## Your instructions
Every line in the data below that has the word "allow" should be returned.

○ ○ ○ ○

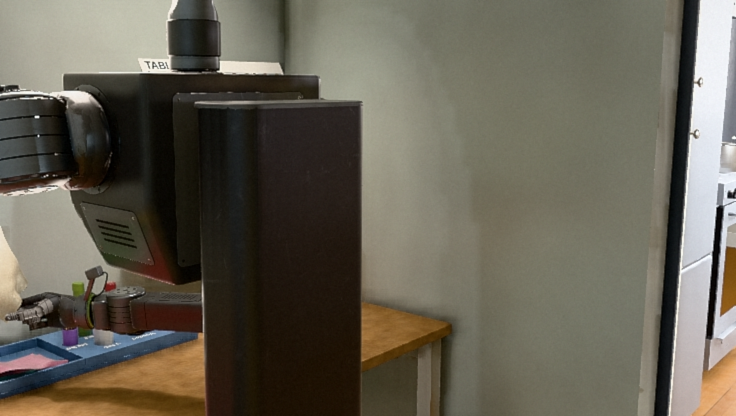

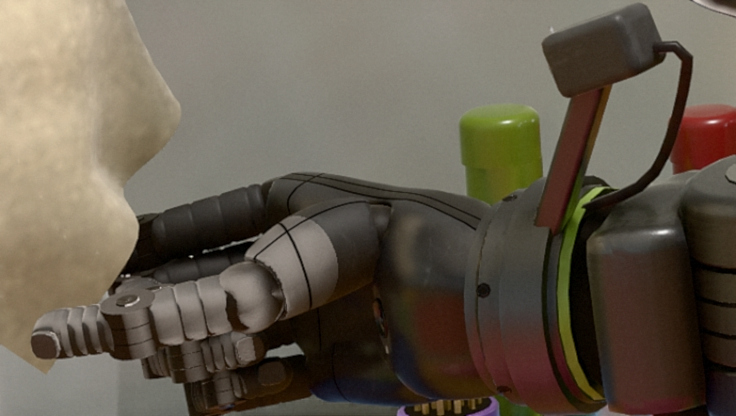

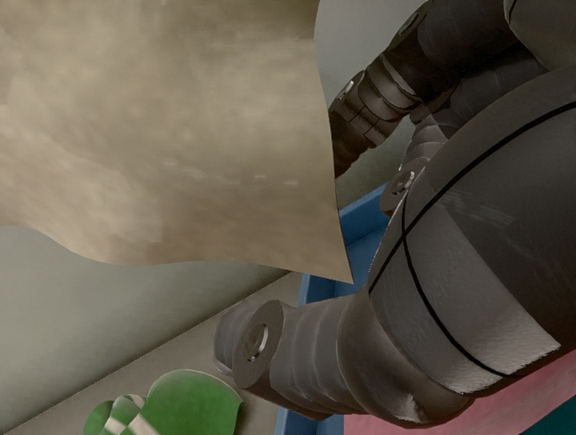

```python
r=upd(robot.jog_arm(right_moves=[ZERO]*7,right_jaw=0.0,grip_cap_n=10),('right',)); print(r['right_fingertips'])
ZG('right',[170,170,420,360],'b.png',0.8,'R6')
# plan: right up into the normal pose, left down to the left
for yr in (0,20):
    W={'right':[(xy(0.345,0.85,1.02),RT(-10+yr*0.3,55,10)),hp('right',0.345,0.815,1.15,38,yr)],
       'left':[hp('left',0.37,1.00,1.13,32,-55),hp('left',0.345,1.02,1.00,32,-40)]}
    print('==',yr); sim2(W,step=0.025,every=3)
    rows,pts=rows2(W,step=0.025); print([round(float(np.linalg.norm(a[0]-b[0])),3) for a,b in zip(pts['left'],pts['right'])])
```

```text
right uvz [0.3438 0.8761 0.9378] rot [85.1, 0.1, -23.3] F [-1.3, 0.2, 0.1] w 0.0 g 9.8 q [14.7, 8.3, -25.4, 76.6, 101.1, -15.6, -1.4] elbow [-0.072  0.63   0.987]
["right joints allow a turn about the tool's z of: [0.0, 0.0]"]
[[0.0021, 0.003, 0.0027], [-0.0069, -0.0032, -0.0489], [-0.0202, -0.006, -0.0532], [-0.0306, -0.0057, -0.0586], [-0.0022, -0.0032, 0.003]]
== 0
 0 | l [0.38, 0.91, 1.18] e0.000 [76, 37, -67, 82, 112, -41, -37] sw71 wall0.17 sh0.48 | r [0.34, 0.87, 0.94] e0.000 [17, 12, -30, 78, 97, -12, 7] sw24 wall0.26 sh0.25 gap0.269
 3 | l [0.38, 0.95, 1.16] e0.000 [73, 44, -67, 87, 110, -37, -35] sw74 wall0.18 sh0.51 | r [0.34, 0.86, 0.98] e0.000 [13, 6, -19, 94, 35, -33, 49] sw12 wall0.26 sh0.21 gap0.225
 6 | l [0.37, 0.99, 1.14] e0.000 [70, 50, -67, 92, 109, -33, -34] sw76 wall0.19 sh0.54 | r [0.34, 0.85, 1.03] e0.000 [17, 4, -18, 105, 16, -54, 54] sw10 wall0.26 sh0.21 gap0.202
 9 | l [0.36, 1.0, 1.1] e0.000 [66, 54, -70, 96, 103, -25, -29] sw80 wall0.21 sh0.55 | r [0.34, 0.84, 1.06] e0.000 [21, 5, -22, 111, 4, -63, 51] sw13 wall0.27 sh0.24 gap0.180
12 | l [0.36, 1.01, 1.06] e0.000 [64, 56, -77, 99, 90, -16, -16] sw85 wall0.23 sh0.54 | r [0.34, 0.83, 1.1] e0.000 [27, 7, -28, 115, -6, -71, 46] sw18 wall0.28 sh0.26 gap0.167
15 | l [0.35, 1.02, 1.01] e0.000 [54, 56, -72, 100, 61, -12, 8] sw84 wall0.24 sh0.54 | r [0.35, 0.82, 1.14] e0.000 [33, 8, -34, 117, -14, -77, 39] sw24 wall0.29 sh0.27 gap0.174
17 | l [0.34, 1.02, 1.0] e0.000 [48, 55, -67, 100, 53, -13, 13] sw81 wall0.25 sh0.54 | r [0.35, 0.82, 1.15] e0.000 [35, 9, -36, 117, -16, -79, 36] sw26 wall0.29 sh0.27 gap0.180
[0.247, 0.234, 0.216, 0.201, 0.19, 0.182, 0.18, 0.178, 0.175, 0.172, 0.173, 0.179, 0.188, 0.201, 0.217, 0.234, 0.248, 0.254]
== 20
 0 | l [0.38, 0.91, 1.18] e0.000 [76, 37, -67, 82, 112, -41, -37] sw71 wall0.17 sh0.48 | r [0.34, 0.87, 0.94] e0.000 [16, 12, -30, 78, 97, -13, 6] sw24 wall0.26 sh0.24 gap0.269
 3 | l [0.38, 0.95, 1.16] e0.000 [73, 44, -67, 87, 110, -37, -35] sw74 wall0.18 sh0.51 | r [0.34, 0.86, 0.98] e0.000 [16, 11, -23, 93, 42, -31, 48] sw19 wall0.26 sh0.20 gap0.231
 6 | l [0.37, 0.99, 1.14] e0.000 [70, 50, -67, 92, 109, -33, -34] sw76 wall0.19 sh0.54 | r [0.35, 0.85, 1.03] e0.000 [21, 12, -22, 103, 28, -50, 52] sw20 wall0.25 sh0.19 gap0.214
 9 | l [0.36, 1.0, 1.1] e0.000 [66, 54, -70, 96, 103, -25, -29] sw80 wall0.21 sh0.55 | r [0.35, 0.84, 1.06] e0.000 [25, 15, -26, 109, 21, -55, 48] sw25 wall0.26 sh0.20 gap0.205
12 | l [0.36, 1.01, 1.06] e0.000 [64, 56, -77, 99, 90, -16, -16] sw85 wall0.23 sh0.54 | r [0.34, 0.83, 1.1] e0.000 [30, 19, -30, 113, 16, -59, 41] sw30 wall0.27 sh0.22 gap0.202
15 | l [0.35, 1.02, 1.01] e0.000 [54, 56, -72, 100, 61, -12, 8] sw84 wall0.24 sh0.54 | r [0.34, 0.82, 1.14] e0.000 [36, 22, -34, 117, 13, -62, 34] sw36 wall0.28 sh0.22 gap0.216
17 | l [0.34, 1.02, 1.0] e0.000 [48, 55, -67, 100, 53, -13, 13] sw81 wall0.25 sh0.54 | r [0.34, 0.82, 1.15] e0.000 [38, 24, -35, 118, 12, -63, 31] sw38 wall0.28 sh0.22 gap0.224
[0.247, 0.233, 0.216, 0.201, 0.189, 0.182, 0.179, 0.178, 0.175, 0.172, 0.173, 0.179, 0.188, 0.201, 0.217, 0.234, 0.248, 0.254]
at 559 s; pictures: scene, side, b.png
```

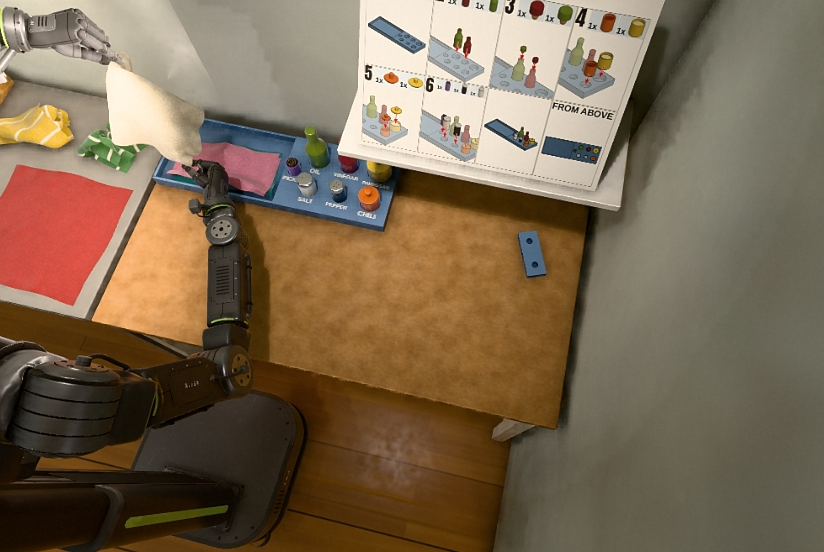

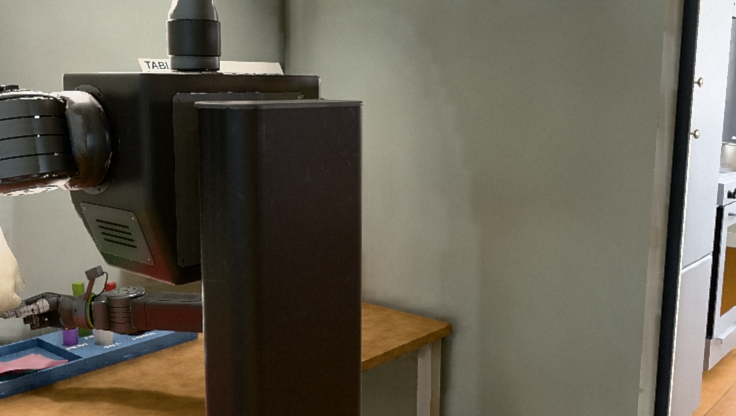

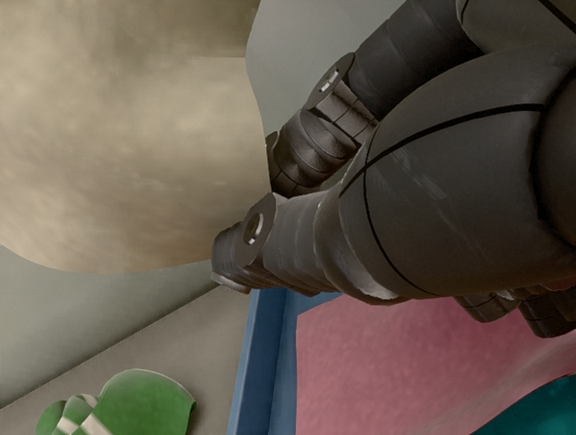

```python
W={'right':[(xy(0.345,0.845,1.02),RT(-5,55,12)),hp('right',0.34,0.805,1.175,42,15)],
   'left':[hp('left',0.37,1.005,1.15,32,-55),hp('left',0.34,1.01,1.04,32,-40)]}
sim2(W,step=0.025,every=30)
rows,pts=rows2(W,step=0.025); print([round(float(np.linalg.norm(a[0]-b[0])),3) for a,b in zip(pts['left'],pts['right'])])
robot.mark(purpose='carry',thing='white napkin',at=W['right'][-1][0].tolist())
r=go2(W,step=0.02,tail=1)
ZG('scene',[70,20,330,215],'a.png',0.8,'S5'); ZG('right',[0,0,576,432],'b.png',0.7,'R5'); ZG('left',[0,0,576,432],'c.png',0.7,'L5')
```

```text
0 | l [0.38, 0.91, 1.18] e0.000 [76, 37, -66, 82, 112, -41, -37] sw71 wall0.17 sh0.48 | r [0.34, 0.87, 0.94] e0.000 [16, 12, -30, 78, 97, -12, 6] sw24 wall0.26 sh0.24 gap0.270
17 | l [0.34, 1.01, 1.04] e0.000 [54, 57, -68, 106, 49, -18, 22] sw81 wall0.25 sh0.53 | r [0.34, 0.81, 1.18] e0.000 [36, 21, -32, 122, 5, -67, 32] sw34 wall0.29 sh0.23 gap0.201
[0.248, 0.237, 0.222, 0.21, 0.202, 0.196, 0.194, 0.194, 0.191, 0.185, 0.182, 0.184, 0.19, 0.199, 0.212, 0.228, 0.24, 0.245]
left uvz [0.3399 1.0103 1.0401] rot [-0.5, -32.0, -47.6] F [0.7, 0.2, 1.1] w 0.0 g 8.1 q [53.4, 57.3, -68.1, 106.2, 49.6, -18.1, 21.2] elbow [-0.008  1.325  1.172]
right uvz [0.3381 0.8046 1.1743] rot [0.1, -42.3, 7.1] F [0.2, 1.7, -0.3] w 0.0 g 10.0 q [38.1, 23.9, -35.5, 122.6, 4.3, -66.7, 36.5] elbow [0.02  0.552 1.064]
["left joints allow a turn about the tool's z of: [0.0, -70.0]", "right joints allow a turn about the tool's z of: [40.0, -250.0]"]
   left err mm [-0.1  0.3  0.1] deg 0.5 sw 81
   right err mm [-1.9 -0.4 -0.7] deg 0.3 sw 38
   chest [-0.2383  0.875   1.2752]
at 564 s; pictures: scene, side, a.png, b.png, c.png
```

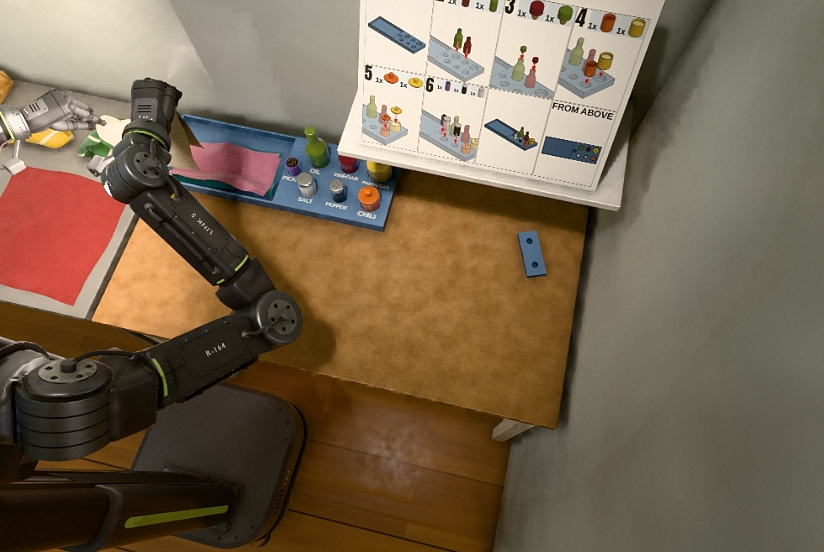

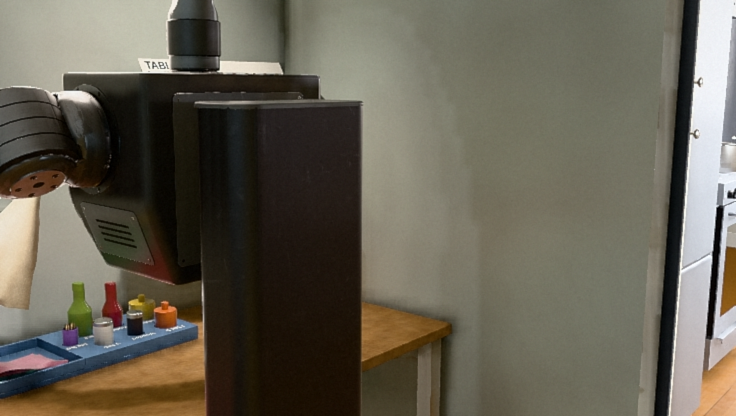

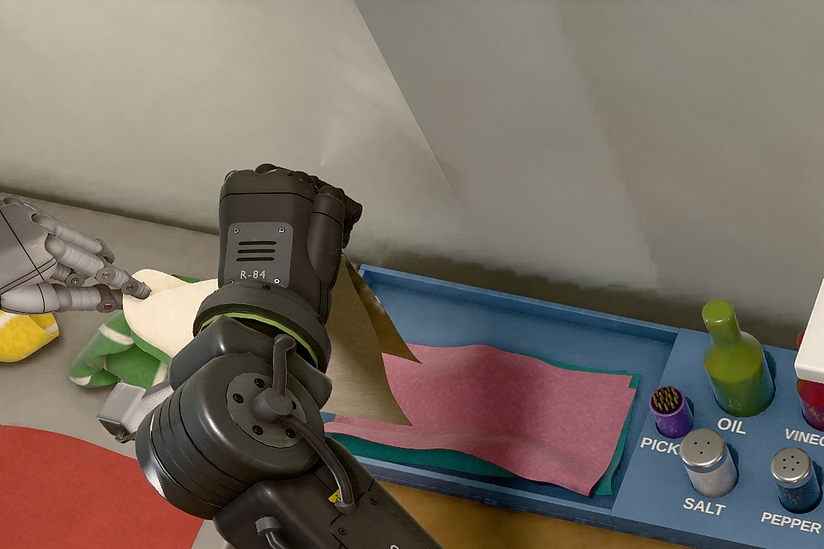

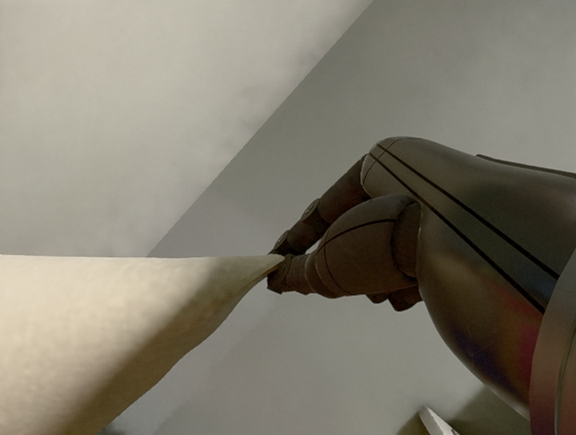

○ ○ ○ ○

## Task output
["right joints allow a turn about the tool's z of: [0.0, 0.0]"]
["left joints allow a turn about the tool's z of: [0.0, -70.0]", "right joints allow a turn about the tool's z of: [40.0, -250.0]"]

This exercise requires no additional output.